In this podcast The Outer Dark presents The Fiend with a Thousand Faces: Monsters as a Mirror of Humanity, a lecture by author Jesse Bullington, also Alex Marshall and a guest at The Outer Dark Symposium 2019. This 25th Annual Adams Lecture in the Humanities was recorded live at San Diego State University (SDSU) in San Diego, California, on Thursday April 25, 2019.
Intro: Jesse Bullington
Jesse Bullington joins Scott to introduce the presentation which he delivered as part of a wider interdisciplinary lecture series titled Mapping Monstrosity Across, Time, Space, and Media at San Diego State University. A passionate conversation ensues about how to tackle a question our readers can relate to: ‘How do you ever stop talking about monsters?’
(00:27:30) Raechel Dumas, Assistant Professor in Humanities at SDSU, introduces writer Jesse Bullington
who presents the lecture The Fiend with a Thousand Faces: Monsters as a Mirror of Humanity. Jesse begins with posing the question ‘What was your first monster?’ and revealing his own childhood obsession with werewolves.

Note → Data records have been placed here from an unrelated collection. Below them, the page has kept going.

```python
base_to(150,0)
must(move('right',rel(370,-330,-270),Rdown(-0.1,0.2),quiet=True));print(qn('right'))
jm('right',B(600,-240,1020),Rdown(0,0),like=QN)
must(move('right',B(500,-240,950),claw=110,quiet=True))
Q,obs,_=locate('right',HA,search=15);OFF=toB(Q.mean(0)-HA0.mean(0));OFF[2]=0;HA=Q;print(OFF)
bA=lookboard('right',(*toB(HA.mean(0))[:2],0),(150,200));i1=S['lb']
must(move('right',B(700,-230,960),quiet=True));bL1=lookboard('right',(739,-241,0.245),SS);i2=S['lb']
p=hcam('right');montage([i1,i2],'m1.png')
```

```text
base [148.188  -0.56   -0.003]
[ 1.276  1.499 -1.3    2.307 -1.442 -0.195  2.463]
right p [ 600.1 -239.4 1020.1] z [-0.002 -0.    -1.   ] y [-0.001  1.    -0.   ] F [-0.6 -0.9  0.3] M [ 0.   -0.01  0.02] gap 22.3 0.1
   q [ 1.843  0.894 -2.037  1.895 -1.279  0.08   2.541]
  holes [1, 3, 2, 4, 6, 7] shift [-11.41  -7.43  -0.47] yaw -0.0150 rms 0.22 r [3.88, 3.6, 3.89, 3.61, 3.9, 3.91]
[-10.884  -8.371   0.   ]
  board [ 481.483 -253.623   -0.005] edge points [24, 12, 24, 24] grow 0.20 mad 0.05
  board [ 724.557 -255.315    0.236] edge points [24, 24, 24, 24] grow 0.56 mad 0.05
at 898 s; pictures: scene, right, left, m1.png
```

This intro frames the thesis of his talk: the roles monsters have played in our collective history and how he uses monsters in his own writing. He steps back in time to the roles that monsters played historically in storytelling and how our view of the monster evolved from enemy to protagonist in Renaissance Europe with Rabelais and Milton, reaching its full restructured potential in Mary Shelley’s Frankenstein. He touches on Bram Stoker’s Dracula and then digs deep into the cosmic horror ‘monstrous’ of H.P. Lovecraft, both ‘everybody’s favorite cringe-inducing racist uncle’ and a catalyst (‘wild mutation!’) to reaffirm the agency of marginalized peoples for contemporary authors such as Silvia Moreno-Garcia, Victor LaValle, Junjo Ito, Livia Llewellyn, Nadia Bulkin, and more. Jesse then shifts to how he used monsters in his first two novels, The Sad Tale of the Brothers Grossbart and The Enterprise of Death. The talk turns to an exploration of how monsters cycle in our imagination and how even when markets are glutted by stories about a particular trope, some author will find a new approach, citing three recent werewolf books as examples: Indra Das’ The Devourers, Stephen Graham Jones’ Mongrels, and Emil Ferris’s graphic novel, My Favorite Thing is Monsters. Jesse then considers monsters and the stigma of mental illness, including a personal epiphany inspired by the achingly beautiful Kornwolf, by Tristan Egolf, culminating in his own reflective conclusion on why we need monsters. A Q&A with the student audience ends the podcast.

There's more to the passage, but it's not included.